How to Create a Turducken

Making a turducken is a labor-intensive, and—many would say—an advanced culinary technique.

So for those who want to satisfy their idle curiosity, here’s how a turducken is put together. For intrepid culinary explorers, a DIY turducken is an epicurean adventure and challenge on the scale of making Peking duck in a home kitchen.

Origins

Turducken can link its heritage to the French creation called a ballotine, which is deboned poultry stuffed with forcemeat. Extravagant variations range up to 17 different types of birds stuffed into each other.

The modern day invention of turducken has several different possible paths to authenticity. Among the claimants is the iconic New Orleans chef, Paul Prudhomme, who is best known for adapting his fiery searing technique to make his trend-setting, signature dish: Blackened Redfish.

This 2002 New York Times article by Amanda Hesser is one of the definitive pieces of turducken literature. The story chronicles turducken history and Ms. Hesser’s personal quest to make turducken on her own— with a key assist from none other than Stanley Lobel.

At Home

In your home kitchen, you have three options for preparing turducken, ranging from complex to simple:

  • From scratch: Buy the fresh turkey, duck, and chicken; debone them; and make up to 3 different stuffings, each paired to one of the types of poultry, or use one stuffing for all of the parts.
  • With assistance: Enlist the help of your local butcher or meat-counter person to debone each of the birds so all you have to do is stuff, truss, and roast.
  • Pre-fab: Buy a ready-made turducken that simply needs to be roasted and served.

DIY Turducken

If you choose the “from scratch” method, here is how you go about it.

The deboning process for each type of bird is generally the same. The major difference is that all of the bones are removed from each bird, except the drumstick bones of the turkey. These are used to truss the roast and to give the turducken the natural appearance of a turkey.
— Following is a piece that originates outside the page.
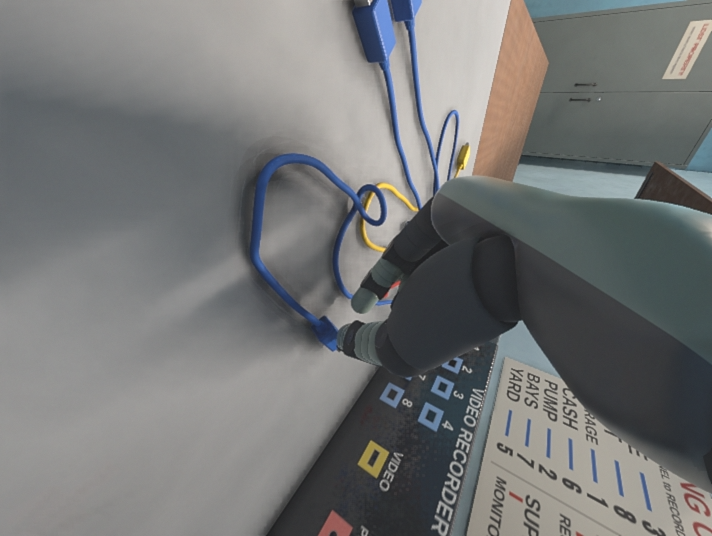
  1. Turn the bird breast side down and make a single cut along the backbone. Then with the edge of the boning knife parallel to the carcass work the blade down along the contour of the bone structure, peel the skin and flesh back as you work your way down. Remove the skeletal frame and turn the bird skin-side down.
  2. To remove the thigh bone and drumstick, make a single cut on top of each bone. Cut through the joint to separate the thigh bone from the drumstick. Slip the tip of your knife down one side of the bone and then the other and then under the bone to completely separate the flesh from the bone. Remove the bone.
  1. Remember to remove the turkey’s thigh bone, but leave the drumstick intact.
  1. When all three birds are deboned, lay the turkey skin-side down on a flat surface. Spread a layer of stuffing on the turkey.
  1. Lay the duck skin-side down on top of the stuffing and turkey, and spread with a layer of stuffing.
  1. Lay the chicken skin-side down on top of the stuffing and duck, and spread with a layer of dressing.
  1. Pull the sides of the chicken together and secure with poultry pins or a long skewer.
  1. Repeat with the duck, wrapping it around the chicken.
  2. Repeat with the turkey, wrapping it around the duck.
  3. Tie the ends of the turkey drumsticks together to secure the entire roast. Optionally, you may want to tie the roast a couple of times to secure its shape while cooking.
  4. Place the turducken, breast-side up, in a roasting pan fitted with a roasting rack.
  5. Place in a preheated 375°F oven and roast for 20 minutes per pound. Tent the turducken with foil while it roasts. Remove the foil 1 hour before the end of the roasting time to all the skin to brown and crisp.
  6. After removing from the heat, allow the turducken to rest 45 to 60 minutes, depending on its size.
  7. For serving, slice the turducken across the roast from front to back so that each slice contains a portion of turkey, duck, chicken, and the stuffings.

Once you’ve experienced success making turducken, you can proudly add another notch on your culinary belt.

 

Have you ever eaten turkducken? Would you consider making turducken yourself from scratch?